その瞬間、我に返ったようにハッとし、口元に手を当てながら元々ズレていた視線を更にズラした。

「変なこと聞いてすみません・・・」

どうかしていた、と脳内で思っていると、彼から小さく漏れた笑いが聞こえてきて。

「弱っている時が一番落としやすいんだがな」

そんな言葉を余裕そうな態度で吐く彼に目を向ければ、態度通りの表情が目に映った。

いつもなら少なからず、ため息が出てくるものだけど。

今日はそんな気が起こらないのは、僅かな後ろめたさとほんの少しの感謝の気持ちがあるから、か。
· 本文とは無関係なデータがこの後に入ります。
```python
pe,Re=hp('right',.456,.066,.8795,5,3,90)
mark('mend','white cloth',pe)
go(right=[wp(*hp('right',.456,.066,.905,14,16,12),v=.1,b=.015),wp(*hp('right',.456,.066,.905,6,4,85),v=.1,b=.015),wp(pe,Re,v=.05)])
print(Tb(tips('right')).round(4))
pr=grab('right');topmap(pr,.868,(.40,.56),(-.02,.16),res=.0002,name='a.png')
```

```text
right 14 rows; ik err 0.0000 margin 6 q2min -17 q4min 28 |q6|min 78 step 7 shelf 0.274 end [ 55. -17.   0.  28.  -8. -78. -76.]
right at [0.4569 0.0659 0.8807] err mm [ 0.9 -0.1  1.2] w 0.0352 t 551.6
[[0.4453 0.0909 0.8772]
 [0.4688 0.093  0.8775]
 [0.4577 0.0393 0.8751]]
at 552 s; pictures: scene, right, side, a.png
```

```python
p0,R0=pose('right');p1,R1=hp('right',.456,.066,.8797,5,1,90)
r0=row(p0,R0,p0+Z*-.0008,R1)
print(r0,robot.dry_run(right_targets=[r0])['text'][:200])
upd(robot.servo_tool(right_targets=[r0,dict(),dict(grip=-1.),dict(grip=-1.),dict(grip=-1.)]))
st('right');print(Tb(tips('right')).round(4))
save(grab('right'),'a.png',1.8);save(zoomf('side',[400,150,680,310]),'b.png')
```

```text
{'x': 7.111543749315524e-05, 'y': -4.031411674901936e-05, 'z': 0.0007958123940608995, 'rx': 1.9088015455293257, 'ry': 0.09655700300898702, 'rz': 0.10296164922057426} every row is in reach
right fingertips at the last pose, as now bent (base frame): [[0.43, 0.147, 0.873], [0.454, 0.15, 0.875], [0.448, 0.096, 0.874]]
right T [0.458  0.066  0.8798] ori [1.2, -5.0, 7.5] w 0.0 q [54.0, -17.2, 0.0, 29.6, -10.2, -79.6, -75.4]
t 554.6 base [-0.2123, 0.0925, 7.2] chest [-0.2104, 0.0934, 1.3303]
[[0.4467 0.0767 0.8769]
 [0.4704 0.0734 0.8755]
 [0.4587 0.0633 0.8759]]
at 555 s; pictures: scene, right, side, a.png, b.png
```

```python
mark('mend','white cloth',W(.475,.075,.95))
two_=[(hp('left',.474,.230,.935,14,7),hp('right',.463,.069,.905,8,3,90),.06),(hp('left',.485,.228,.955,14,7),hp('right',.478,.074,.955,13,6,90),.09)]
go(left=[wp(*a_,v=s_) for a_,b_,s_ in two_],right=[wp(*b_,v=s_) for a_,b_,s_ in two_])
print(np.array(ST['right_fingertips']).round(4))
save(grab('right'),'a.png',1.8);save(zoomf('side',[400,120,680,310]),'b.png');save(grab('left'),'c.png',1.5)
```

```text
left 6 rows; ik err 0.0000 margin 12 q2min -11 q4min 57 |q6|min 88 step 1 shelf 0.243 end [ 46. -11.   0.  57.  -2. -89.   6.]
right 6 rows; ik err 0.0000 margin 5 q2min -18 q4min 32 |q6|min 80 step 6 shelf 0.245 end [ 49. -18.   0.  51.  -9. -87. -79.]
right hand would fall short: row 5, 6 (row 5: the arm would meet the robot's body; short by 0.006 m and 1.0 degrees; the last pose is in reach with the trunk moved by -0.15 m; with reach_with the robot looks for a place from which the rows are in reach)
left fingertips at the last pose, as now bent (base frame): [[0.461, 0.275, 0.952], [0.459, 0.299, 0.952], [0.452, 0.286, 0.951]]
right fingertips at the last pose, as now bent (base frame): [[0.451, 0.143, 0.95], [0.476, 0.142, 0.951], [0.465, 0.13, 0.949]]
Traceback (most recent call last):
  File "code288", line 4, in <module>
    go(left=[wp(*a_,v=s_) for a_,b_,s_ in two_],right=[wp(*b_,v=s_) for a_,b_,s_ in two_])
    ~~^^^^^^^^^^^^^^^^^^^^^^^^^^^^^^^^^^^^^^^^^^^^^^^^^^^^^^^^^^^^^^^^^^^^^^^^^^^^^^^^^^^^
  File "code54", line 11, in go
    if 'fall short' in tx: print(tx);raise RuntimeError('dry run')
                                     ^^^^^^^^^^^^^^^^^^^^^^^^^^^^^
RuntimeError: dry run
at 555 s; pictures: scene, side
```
「彼の事は心配するな。これくらいでどうにかなる男ではないだろう。それより、今は自分の心配をしたらどうだ」

赤井さんの言う通りだ。

零だって無策な訳じゃないだろう。
そこに私が副作用なんかで迷惑や心配をかければ・・・足でまとい所ではない。

「それと、もう一つ」
「?」

彼の言葉に、無意識に服を握り締めていた手を僅かに緩めては視線を向けて。

「あまり自分を追い込むな。それは君の為にも彼の為にもならない事だ」

追い込んでいたのだろうか。
そんなつもりは無かったが、言われてみればそうなのかもしれない。

最近の私は、自分の意思すらあるかどうか分からないのか。

「君は一度言うだけでは分からないようだからな」

・・・こういう、零と似たようなことをいうから。
好きではないが、嫌いにはなりきれないのかもしれない。

「もう少し、自分を大事にしろ」

話は終わりだと言うように立ち上がると、彼はどこかへ向かって行って。

その背中を見つめながら、視界から居なくなるまでそれを目で追った。

良い意味で空っぽになった体で自分も立ち上がると、軽くなった足で裏口から出ては来た道を戻り、再びタクシーへと乗り込んだ。